His work in ornithology took him to Central America to study indigenous birds, Midway atoll to study seabird nesting energetics, as well as South Africa to study the sociable weaver. His most important contributions were in studying thermoregulation in birds, which he frequently accomplished in the hot deserts of North Africa. The Auk cites his study on Egyptian plovers as the most important of those works, discovering that the birds carry water in their feathers to transfer to the sand around their buried eggs to keep them cool in the desert heat. His studies in Central America were his other main body of work, especially in Nicaragua. Between 1951 and 1967 he repeatedly visited Nicaragua, resulting in improvements to the taxonomy of birds in Adriaan Joseph van Rossem's collection, and the discovery of a number of atypically small subspecies of temperate zone birds.
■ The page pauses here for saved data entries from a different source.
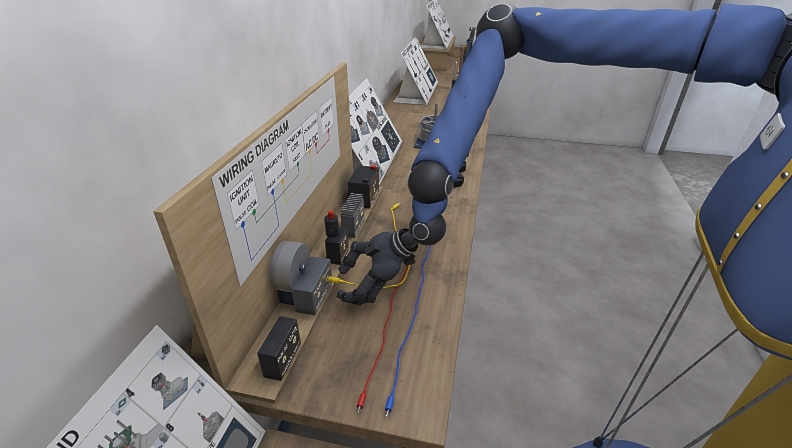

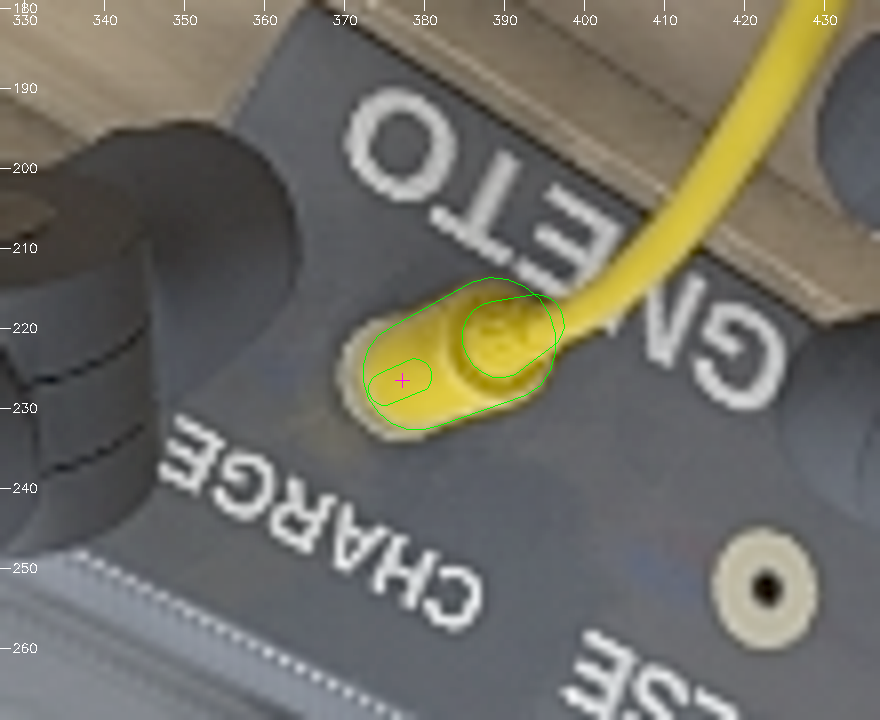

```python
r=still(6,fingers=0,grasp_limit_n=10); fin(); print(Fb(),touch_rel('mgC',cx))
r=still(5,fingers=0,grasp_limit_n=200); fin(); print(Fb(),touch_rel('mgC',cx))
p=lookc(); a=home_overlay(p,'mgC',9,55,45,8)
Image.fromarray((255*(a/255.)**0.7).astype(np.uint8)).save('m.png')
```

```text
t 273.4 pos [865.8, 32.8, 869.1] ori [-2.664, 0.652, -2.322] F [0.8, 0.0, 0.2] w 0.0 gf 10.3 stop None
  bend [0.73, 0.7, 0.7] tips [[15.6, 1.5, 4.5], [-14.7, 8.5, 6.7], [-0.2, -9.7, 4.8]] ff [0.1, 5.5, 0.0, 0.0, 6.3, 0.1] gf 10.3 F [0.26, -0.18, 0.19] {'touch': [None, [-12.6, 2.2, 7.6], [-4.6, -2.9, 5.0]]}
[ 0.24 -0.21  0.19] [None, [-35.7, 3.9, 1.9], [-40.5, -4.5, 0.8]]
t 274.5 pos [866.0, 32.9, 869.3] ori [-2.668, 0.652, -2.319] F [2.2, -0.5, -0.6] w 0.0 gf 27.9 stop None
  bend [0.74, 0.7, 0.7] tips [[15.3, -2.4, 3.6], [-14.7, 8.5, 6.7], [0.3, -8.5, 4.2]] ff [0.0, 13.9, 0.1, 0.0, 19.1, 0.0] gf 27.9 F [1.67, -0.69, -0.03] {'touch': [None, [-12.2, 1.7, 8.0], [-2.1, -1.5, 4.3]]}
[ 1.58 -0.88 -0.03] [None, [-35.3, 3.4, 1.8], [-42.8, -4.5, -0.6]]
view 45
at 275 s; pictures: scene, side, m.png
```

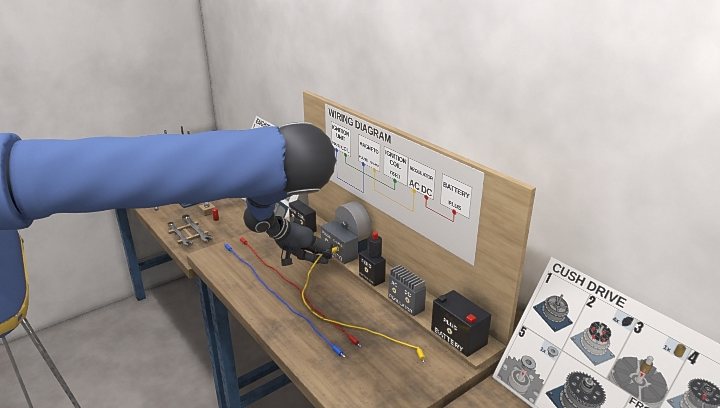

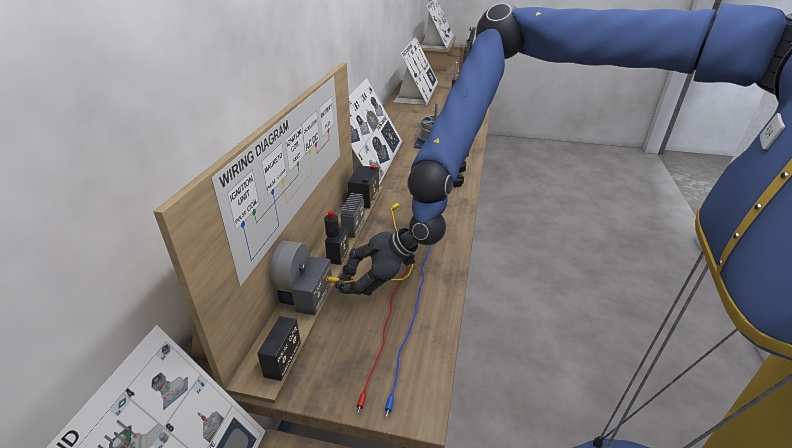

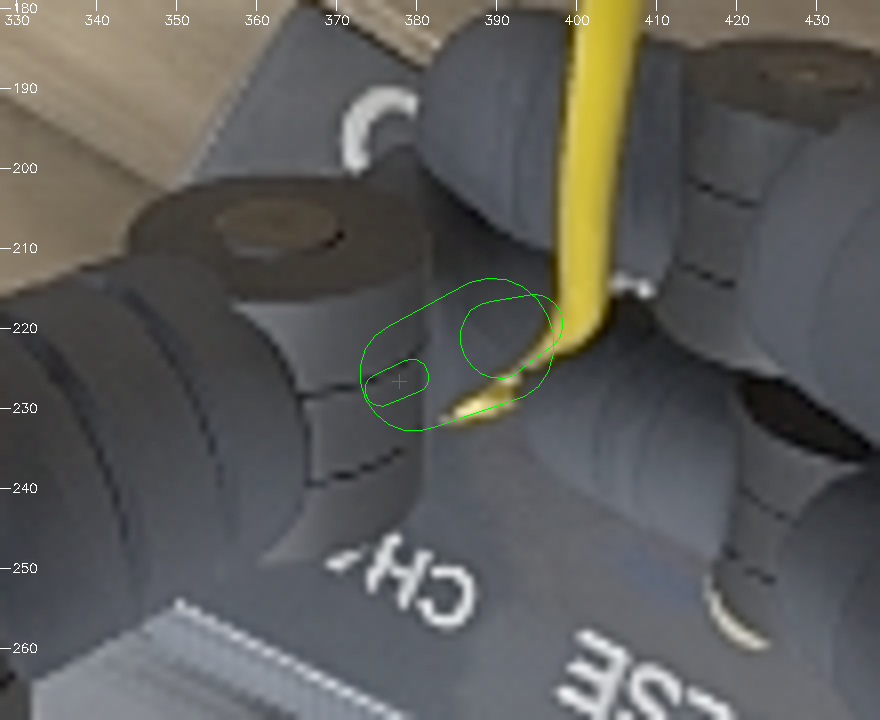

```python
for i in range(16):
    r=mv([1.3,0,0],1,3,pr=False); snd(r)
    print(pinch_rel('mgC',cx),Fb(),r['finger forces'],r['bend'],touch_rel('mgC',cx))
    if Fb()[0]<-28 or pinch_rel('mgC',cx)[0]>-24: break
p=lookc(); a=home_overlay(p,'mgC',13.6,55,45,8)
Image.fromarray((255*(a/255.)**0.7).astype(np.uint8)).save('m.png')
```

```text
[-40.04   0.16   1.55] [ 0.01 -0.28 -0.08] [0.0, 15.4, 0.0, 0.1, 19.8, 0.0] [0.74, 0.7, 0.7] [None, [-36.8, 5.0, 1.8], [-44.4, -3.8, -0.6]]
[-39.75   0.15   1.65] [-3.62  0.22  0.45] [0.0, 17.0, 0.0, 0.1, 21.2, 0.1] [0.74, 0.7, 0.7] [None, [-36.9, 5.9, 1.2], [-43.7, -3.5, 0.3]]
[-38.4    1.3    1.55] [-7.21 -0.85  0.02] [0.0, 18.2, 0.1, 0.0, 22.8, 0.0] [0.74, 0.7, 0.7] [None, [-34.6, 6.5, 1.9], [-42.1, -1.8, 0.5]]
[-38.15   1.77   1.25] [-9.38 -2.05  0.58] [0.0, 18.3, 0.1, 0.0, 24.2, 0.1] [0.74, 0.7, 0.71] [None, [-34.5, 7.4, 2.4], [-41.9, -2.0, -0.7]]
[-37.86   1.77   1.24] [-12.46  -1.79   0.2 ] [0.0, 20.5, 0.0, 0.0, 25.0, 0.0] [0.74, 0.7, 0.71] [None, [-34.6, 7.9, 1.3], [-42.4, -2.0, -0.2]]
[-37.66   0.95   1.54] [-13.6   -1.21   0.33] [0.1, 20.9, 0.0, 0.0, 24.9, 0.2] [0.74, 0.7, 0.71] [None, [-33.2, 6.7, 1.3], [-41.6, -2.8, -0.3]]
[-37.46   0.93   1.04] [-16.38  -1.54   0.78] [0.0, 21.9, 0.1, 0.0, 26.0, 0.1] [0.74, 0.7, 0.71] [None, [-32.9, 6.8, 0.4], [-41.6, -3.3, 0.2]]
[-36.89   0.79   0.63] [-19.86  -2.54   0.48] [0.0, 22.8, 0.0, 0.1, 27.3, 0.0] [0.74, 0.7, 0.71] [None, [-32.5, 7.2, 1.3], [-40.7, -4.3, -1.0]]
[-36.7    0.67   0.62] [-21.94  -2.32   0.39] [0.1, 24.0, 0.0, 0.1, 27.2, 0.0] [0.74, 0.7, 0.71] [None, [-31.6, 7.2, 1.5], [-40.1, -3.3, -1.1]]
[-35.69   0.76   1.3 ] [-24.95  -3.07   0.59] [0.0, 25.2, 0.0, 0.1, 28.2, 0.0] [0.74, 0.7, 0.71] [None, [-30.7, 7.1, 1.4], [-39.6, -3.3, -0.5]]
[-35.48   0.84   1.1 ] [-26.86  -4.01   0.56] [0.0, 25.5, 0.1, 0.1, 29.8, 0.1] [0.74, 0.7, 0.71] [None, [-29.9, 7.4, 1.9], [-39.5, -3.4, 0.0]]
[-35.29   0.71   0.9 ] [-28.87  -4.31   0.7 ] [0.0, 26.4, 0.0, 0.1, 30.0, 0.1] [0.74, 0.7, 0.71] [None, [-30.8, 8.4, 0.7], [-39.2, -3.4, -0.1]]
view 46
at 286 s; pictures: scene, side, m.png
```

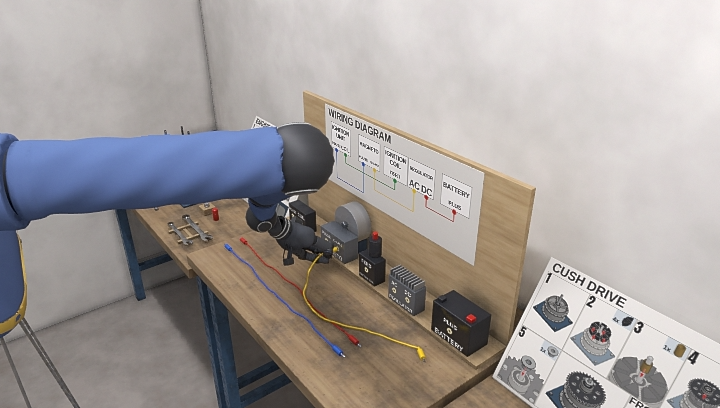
Outside of direct research he wrote the section on the Carduelinae in the 1968 version of Checklist of Birds of the World, as well as the AOU's 1983 and 1998 bird checklists. He served as president of the Cooper Ornithological Society from 1964 to 1967. Howell was a board member of the Western Foundation of Vertebrate Zoology for much of his career. He was given the Elliott Coues award in 1985. In 1995, the Pacific Seabird Group presented him with a lifetime achievement award for his "pioneering work on seabird ecology". His papers are preserved in UCLA manuscripts collection 576.

He was married three times, first in 1951 to Marjorie Cade Caldwell with whom he had one son; Caldwell died in 1958. He was married to Trudi Gubler from 1959 to 1970 when they divorced – they had two daughters. He married again in 1981 to Eleanor Dammann, whom survived him at his death in 2004.